Get to Know the Weevil: A Guide to Rice and Granary Weevils

Among the most notorious of pests that infiltrate post-harvest stored grain are weevils, specifically the rice weevil and the granary weevil. In this blog post, we will explore the characteristics, life cycles, feeding habits, signs of infestation, and effective control methods for these two common stored grain invaders.

Rice weevil (1)

Rice Weevil (Sitophilus oryzae)

The rice weevil is a small, snout beetle, measuring about 3/32” to 1/8” in length. It has a dull red-brown to black body with four distinct light red to yellow markings. Despite its tiny size, the rice weevil is equipped with functional wings, allowing it to fly to new food sources. Its thorax is densely pitted, and it is not tolerant of cold temperatures.
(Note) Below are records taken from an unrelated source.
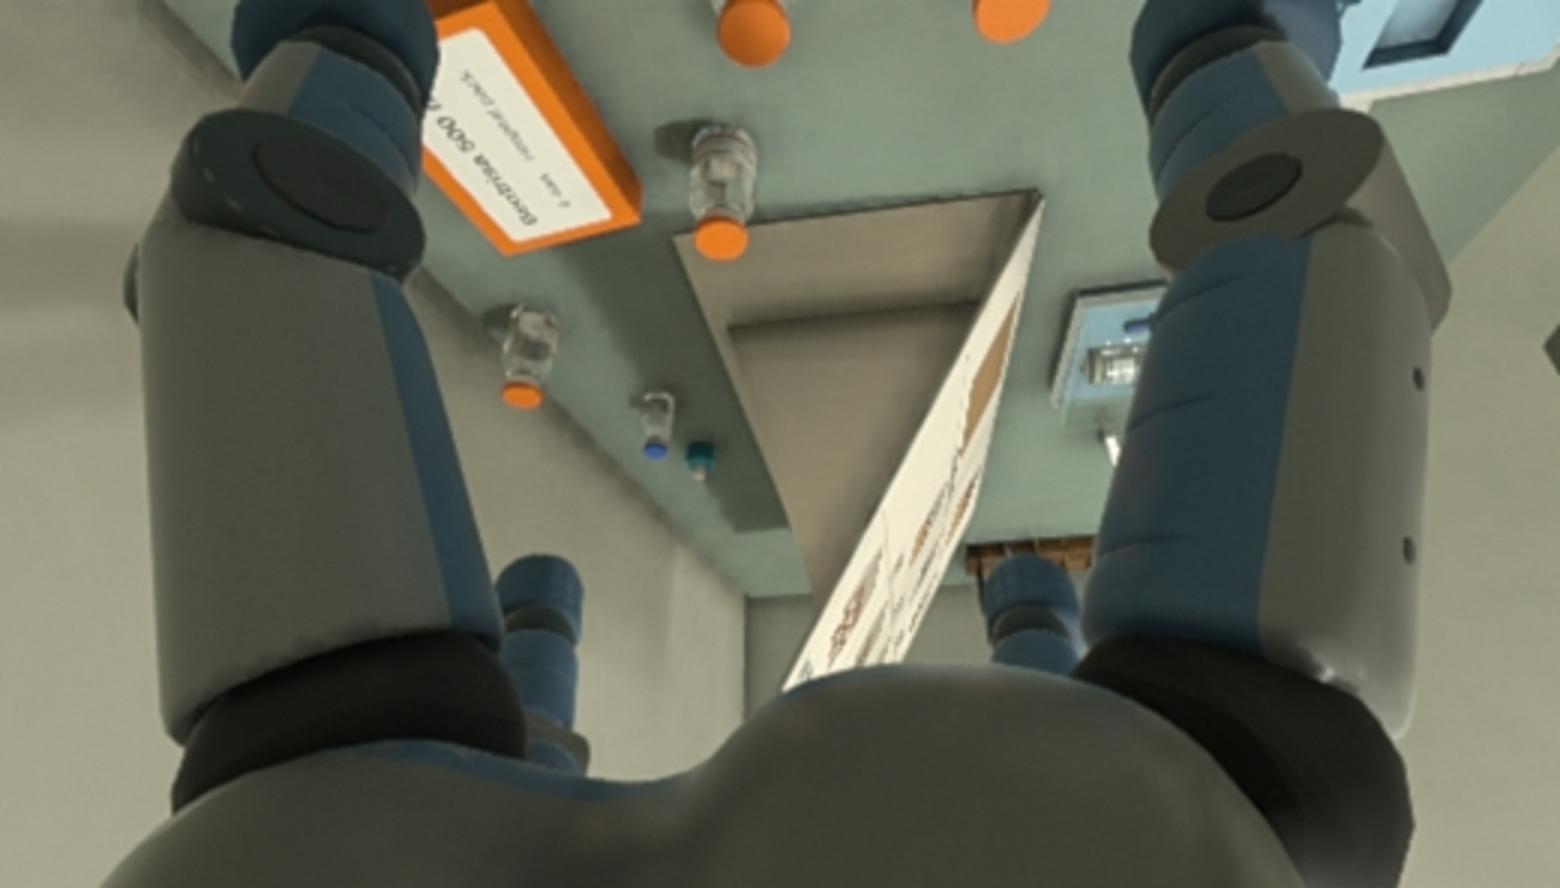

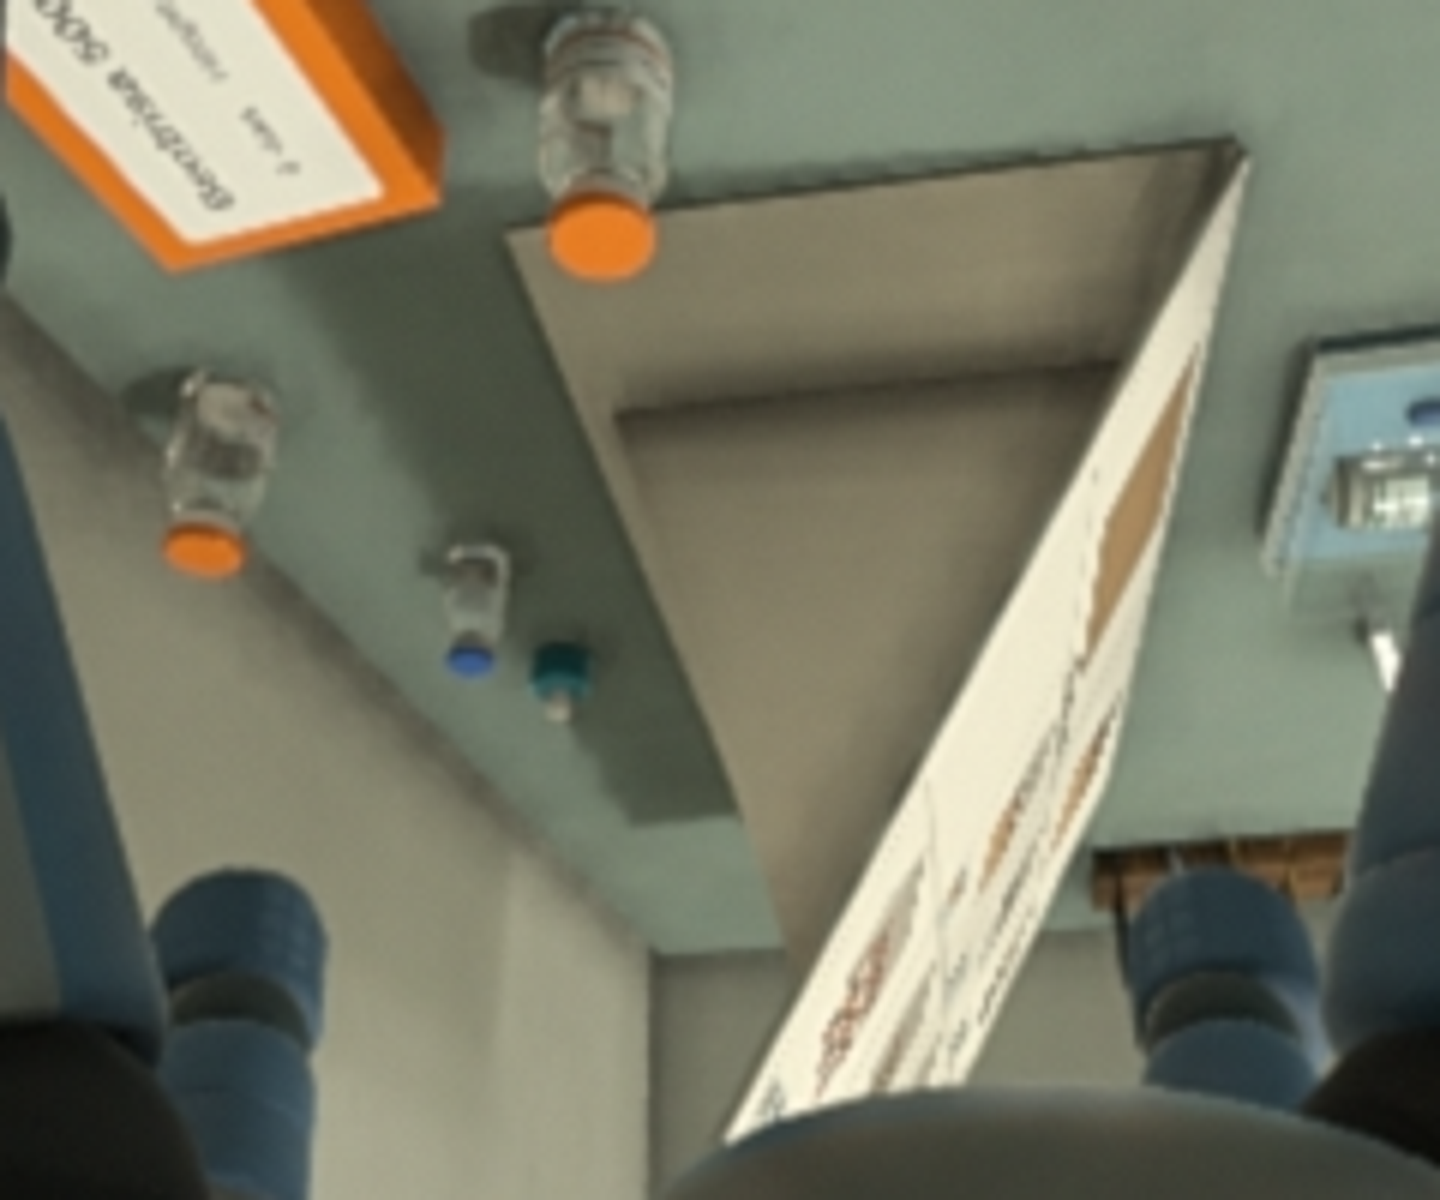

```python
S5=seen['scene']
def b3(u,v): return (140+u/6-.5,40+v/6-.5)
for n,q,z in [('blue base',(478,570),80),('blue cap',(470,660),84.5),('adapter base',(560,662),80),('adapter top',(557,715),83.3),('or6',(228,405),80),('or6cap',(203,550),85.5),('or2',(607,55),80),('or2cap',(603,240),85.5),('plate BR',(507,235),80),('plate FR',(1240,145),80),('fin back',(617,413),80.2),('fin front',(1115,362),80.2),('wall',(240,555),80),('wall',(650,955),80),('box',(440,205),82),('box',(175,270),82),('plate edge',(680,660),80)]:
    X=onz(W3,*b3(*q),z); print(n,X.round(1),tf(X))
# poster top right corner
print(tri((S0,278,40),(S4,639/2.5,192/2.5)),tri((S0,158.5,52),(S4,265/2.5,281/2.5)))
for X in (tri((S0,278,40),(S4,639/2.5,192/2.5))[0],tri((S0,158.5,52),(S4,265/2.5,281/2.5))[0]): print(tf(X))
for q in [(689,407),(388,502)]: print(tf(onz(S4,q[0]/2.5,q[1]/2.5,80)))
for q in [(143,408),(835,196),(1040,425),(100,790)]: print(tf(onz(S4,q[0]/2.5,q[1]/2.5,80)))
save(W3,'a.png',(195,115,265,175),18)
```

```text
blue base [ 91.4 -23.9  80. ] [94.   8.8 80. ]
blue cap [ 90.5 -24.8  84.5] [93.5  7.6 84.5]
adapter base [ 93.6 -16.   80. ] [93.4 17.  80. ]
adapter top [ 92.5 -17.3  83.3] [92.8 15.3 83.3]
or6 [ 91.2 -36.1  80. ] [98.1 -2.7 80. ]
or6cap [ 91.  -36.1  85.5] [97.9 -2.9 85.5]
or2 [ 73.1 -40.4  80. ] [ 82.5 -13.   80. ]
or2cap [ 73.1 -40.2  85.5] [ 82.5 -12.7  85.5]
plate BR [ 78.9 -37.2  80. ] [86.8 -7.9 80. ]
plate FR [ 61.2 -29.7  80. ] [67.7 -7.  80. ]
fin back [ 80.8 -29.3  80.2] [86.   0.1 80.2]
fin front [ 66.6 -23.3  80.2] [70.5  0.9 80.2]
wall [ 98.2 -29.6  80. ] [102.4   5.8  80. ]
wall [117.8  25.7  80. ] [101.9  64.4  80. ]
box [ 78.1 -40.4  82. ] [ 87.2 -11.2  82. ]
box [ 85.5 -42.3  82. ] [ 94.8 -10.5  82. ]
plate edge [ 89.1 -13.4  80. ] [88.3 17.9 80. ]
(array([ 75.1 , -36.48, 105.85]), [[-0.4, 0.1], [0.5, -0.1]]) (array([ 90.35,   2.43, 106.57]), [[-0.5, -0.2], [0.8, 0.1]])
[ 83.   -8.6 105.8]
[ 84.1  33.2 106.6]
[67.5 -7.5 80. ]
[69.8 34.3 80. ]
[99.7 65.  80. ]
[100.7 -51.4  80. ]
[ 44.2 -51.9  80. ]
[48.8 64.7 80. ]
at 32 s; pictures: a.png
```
The rice weevil has a relatively quick development cycle from egg to adult, with a minimum duration of 28 days. This rapid reproduction rate can lead to swift population growth in ideal conditions, making control and prevention crucial.

Adult rice weevils feed on whole and broken kernels of grain. Unlike some other pests, they can infest grain while it is still in the field, though they are most commonly found in stored grain. The larvae grow from eggs deposited inside the kernels, causing internal damage that is often not visible until the newly formed adult has emerged.

One of the key signs of a rice weevil infestation is the presence of live adult weevils. Additionally, infested grain often has a "shot hole" appearance, indicating where larvae have exited the kernel.

GranaryWeevil (1)

Granary Weevil (Sitophilus granarius)

The granary weevil has a cylindrical body, shiny red-brown to black in color, and measures about 1/13” to 1/8” in length. It has a long head with a distinct snout and ridged wing-covers. Unlike the rice weevil, the granary weevil is flightless, but it is more cold tolerant.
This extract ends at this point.